One notable absence in these letters is any detailed writing about Naipaul‘s friends. As he is preparing to leave university, he announces: ”Now that the time is drawing near for my day of departure from Oxford, I am discarding all my English friends and acquaintances. I shall spend the rest of my life trying to forget that I came from Oxford.“ Naipaul is a man who is always washing his hands of everything, and he started early. One tastes here the harsh condemnatory bitterness — never fully explained or accounted for — that colors so much of his writing, even as it adds to its undoubted power. In fact, one tastes it everywhere in this correspondence. In his dismissive appraisal of Jane Austen and Joseph Conrad, for instance, or in his enthusiastic endorsement of a book that describes India as ”a wretched country, full of pompous mediocrity, with no future,“ and that refuses ”to mention the ’spiritualness‘ that impresses another kind of visitor.“ It’s hard, reading those words (written when Naipaul was 18), not to be reminded of An Area of Darkness, the book Naipaul himself wrote about India in 1964, or any of the other books of brilliant but severe travel writing that have made him such a controversial figure. In another letter Naipaul writes:

I have just received a letter from Kamla. It contains news of the suicide of a girl I never knew, but whose fame had spread even to me — the Muddem girl. So she killed herself for love! One reason is as good as any other. The world is none the poorer, I think, for her death.

In these harsh lines one can already hear the cadences of the chilling opening sentence of his 1979 novel, A Bend in the River. (”The world is what it is; men who are nothing, who allow themselves to become nothing, have no place in it.“) That Naipaul wrote them when he was a mere 20 years of age suggests that writers are indeed born and not made.

Ultimately, Naipaul‘s time at Oxford was about more than trying to live up to family expectations and become a writer.

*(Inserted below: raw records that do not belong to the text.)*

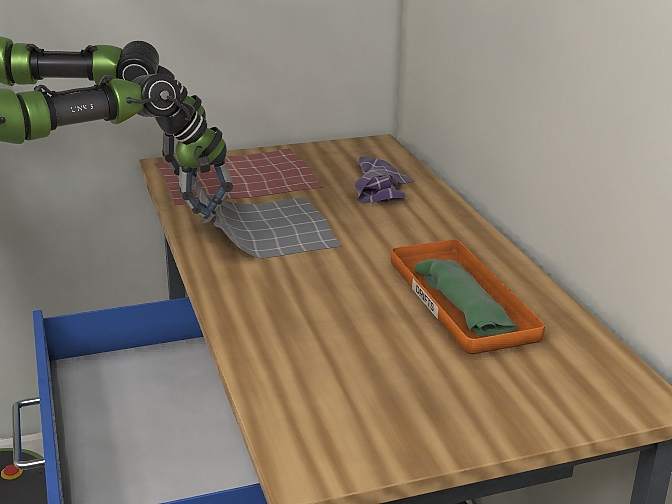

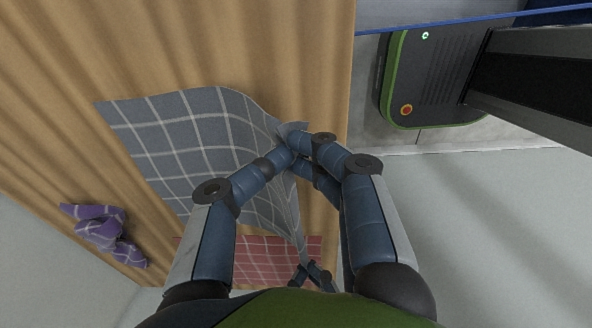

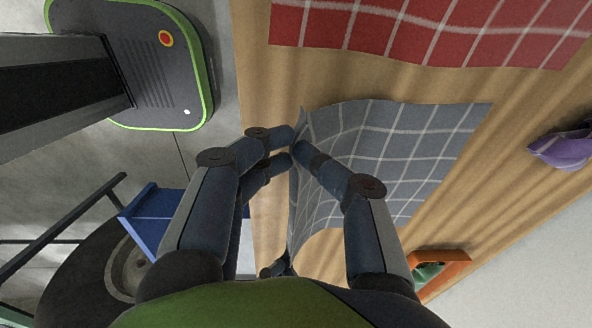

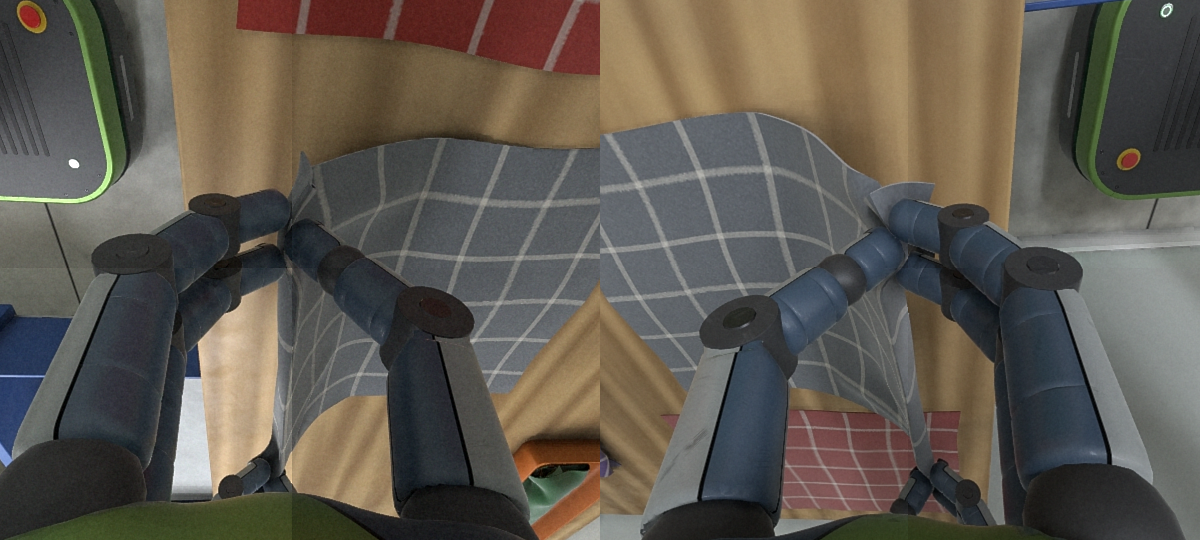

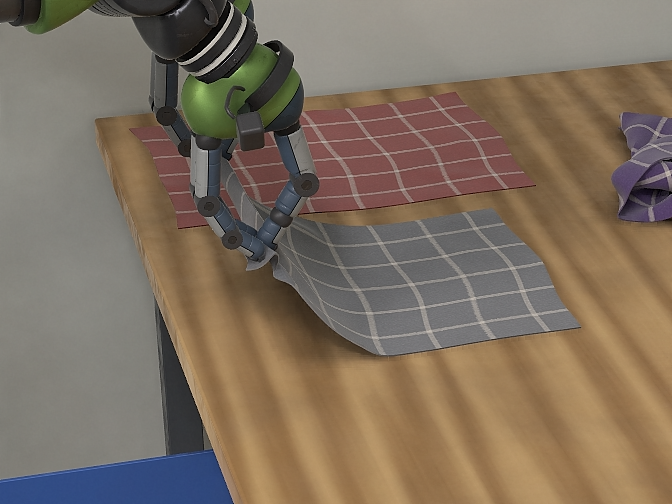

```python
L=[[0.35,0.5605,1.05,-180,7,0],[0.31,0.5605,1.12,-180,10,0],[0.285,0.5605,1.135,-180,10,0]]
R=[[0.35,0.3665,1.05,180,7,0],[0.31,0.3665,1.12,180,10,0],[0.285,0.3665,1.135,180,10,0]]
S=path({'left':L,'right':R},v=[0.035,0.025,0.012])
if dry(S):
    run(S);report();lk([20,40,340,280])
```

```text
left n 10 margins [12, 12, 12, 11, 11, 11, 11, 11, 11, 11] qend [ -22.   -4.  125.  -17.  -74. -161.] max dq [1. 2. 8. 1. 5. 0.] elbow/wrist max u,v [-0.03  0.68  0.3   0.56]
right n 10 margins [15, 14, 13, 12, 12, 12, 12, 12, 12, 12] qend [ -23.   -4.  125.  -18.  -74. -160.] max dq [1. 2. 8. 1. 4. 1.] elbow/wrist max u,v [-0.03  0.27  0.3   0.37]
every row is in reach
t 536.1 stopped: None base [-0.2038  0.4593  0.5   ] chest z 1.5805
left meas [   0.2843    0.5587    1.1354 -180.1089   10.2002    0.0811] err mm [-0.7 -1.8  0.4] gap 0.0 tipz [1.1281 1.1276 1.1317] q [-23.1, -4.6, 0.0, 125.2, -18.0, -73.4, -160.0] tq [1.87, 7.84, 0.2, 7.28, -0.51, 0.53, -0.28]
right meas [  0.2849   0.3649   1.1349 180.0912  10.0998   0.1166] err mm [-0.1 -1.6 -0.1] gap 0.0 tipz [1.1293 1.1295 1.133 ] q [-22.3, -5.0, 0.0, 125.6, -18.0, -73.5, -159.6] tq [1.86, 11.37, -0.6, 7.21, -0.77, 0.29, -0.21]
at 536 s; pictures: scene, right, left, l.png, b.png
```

It was also about becoming something other than a Trinidad-born Indian, or ”barefoot colonial,“ as he once referred to himself. ”Whenever I go into a new town,“ he writes to his father in 1951,

I go into the best hotel, just to feel comfortable, sit in the lounge, read all the newspapers, borrowed from clerks who are usually very obliging, and drink coffee. I like comfort. And, whereas in Trinidad, I was tremendously shy of going even into a Civil Service Office, now I go everywhere, firmly believing that I have as much right to be there as anybody else.

Though there is scant mention of racism in these letters, it is something the young Naipaul must have suffered from, and one has to admire his determination to claim his rights in the dominant society. Few poor, dark-skinned students sat in the lounges of the best English hotels in 1951, and I don’t suppose very many do now. Naipaul may have claimed that he was going to spend the rest of his life forgetting that he ever went to Oxford, but it could be argued that, on the contrary, he has spent the rest of his life trying to forget that he was born in Trinidad.

Naipaul‘s lowly origins — born on a small Caribbean island of, in his view, little cultural or geopolitical significance — seem to have put him in a rage that continues unabated to this day. Oxford was a shock, and it opened up a vast gulf between who he had been and who he wanted to be. His letters to his father, and to his sister Kamla, movingly record his struggle to construct a bridge between those two points.